Events from the SDK cannot directly call React hooks. Each root has an EventBus -- a typed event emitter stored in a ref-stable context:

1. The adapter receives a backend event (SDK, WebSocket, etc.).
2. It invokes the registered callback, which calls registry.dispatch(actionId, event, payload).
3. The registry looks up the root by the action's context ID.
4. It calls root.eventBus.emit('keyDown', ev.payload).
5. Inside the tree, useKeyDown(callback) has subscribed via useEffect. The callback fires.
6. If the callback calls setState, React schedules a re-render.
7. On commit, the reconciler triggers resetAfterCommit, which schedules a flush (routed through the flush coordinator).

Context Provider Tree

Every action root is wrapped with four context providers. Stable contexts (set once, never change) are outermost; volatile contexts (change during lifetime) are innermost.

<RootContext.Provider>
  {" "}
  {/* action + device + canvas + streamDeck — immutable */}
  <EventBusContext.Provider>
    {" "}
    {/* per-root EventBus — stable (new instance on resume) */}
    <GlobalSettingsContext.Provider>
      {" "}
      {/* plugin-wide settings — less frequent */}
      <SettingsContext.Provider>
        {" "}
        {/* per-action settings — most frequent */}
        <PluginWrapper>
          {" "}
          {/* if defined in createPlugin */}
          <ActionWrapper>
            {" "}
            {/* if defined in defineAction */}
            <UserComponent />
          </ActionWrapper>
        </PluginWrapper>
      </SettingsContext.Provider>
    </GlobalSettingsContext.Provider>
  </EventBusContext.Provider>
</RootContext.Provider>

RootContext merges four stable values into a single provider: ActionInfo, DeviceInfo, CanvasInfo, and StreamDeckAccess. This eliminates 3 extra fiber nodes per root compared to separate providers.
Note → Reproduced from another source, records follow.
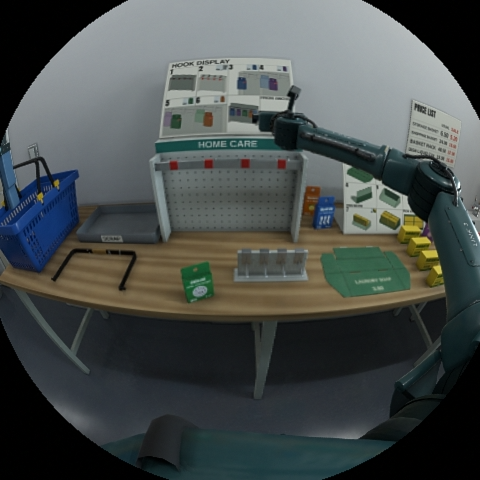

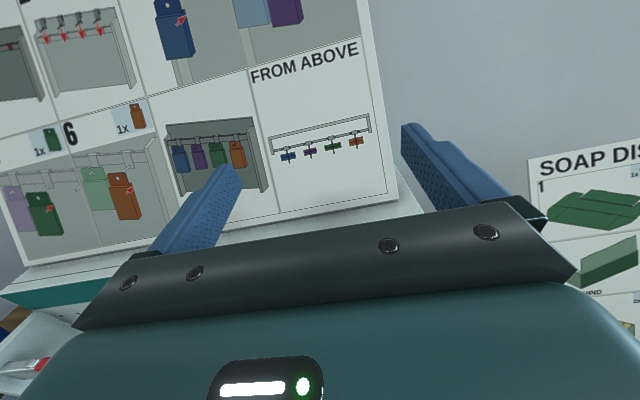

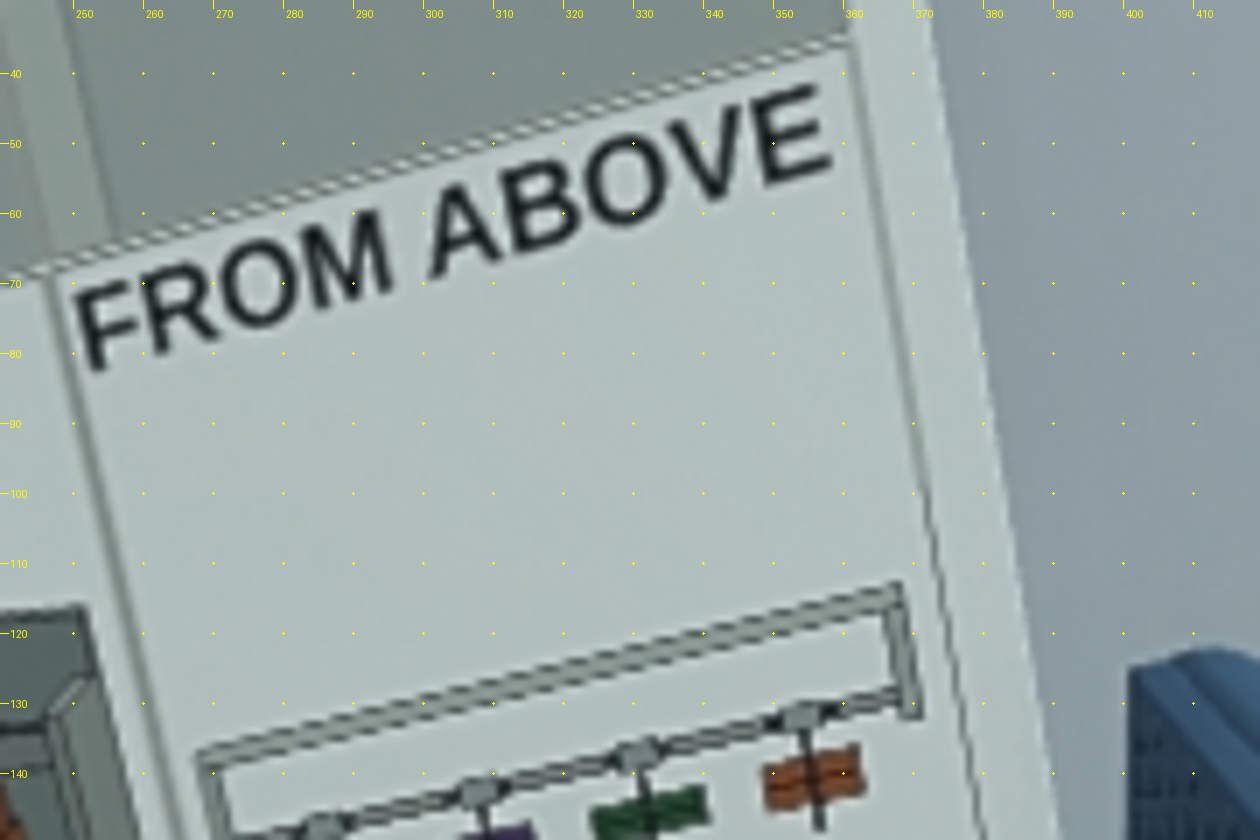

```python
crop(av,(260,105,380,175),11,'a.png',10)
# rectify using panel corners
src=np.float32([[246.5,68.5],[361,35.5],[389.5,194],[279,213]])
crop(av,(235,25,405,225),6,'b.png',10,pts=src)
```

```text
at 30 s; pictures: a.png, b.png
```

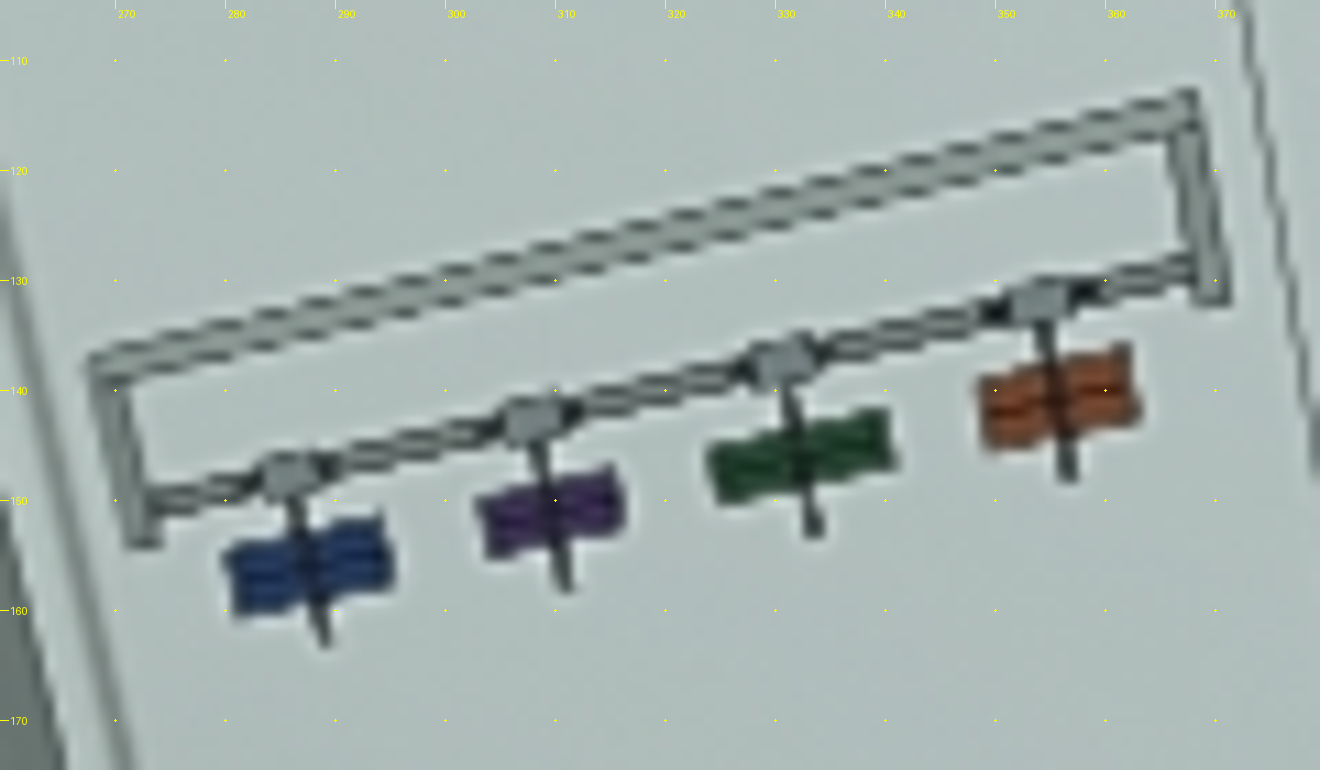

For 32 active roots, this saves 96 fiber nodes and their associated reconciler overhead.

Manifest Generation

The Vite bundler plugin auto-generates manifest.json at build time from two sources:

1. Plugin metadata from the manifest option in the bundler plugin config.
2. Action metadata auto-extracted from defineAction({ info }) calls via AST analysis during the moduleParsed hook.

defineAction({ uuid, key, info: { name, icon } })
         ↓  build time
    moduleParsed → parse AST → extract info
         ↓
    writeBundle → merge plugin info + extracted actions → validate → manifest.json

No hand-written manifest.json or codegen declaration files are needed. Action UUIDs must start with the plugin UUID prefix (e.g., "com.example.plugin."), which is validated at build time.